Downstream, boats then moor near the dam and take a closer look the next day, visiting an exhibition centre and then a park from which it can be seen at reasonably close quarters. It’s not an especially gripping sight unless a lot of water is being discharged when you visit; it lacks the Hoover Dam’s craggy majesty, and is much less tall, though far wider. Also unlike the Hoover Dam, you can’t stand on top of it or see the turbine rooms. But for engineering buffs, many return home with more to say about the dam than the gorges they originally came to see.
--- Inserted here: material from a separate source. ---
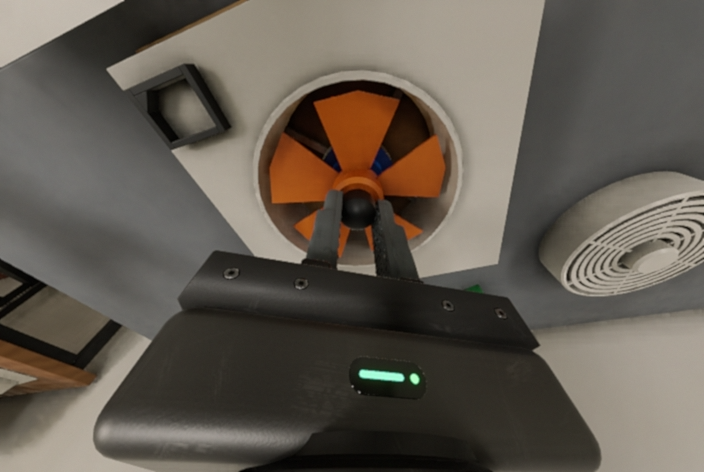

The last hour gives you your only chance to see the gorges at pre-dam water levels before you disembark and return to the industrial grit and crowds of central China. Three days floating down the gorges may not be the experience of majestic scenery it once was, but it’s still impressive, and today more than ever offers a chance to understand the shifting patterns of China’s journey through millennia of rich history to this insatiable period of modern development.
Dam controversy
The Three Gorges dam is one of the most controversial infrastructure projects ever attempted anywhere on earth. It involved the displacement of more than one million people, who had no choice in the matter. They were given homes elsewhere, often better ones, but the sudden end of their communities, and loss of their artifacts, was not something they had a say in and has particularly devastated the elderly. On top of that, there are grave questions over the environmental impact of the dam, and recently even the government itself has admitted that the dam had negative impacts that it did not foresee such as slope erosion and worsened pollution.
It would be wrong, though, not to acknowledge the other side of the coin. Each of the dam’s 26 generators (which will become 32 in 2012) would take a coal-fired power station apiece to replicate – and China is, of course, being urged very strongly to move away from coal as a fuel source to greener alternatives. But what often gets missed is that power was not actually the main imperative for building the dam, but flood control. Over the years millions of people have died from flooding of the Yangzi – up to four million in 1933 alone, and 3,000 as recently as 1998 – and if the dam is successful in alleviating that then it has a stronger moral rationale than is widely understood.
Logistics
There’s a wide range of options available for those who want to see the gorges. Top of the range is the Yangzi Explorer, targeted very clearly at the western market. Your money here buys you western meals, perfect spoken English, an on-board doctor, service where everyone knows your name, and constant onboard entertainment from lectures on the region to demonstrations of Chinese arts to staff cabarets.
Next in the cost chain are the five star local cruises like the Victoria group of ships; more than decent, but much more oriented towards Chinese tastes. Below that you can move down the various star ratings, or for the cheapest and quickest way to see the gorges, use one of the public transport options that locals use in the region such as a hydrofoil.
While Chongqing – with a jaw-dropping population of 32 million within its municipality – is easily accessible from all over China, and has international flights from Singapore and Hong Kong, Yichang is a much smaller airport and presents a few logistical challenges; most people fly on from there to Shanghai or Beijing in order to get home.
What’s in a name?
Most westerners refer to the Yangtse, but that’s a western anachronism; it fits into the same family of now-obsolete names as Peking. These days, Yangzi is considered more accurate.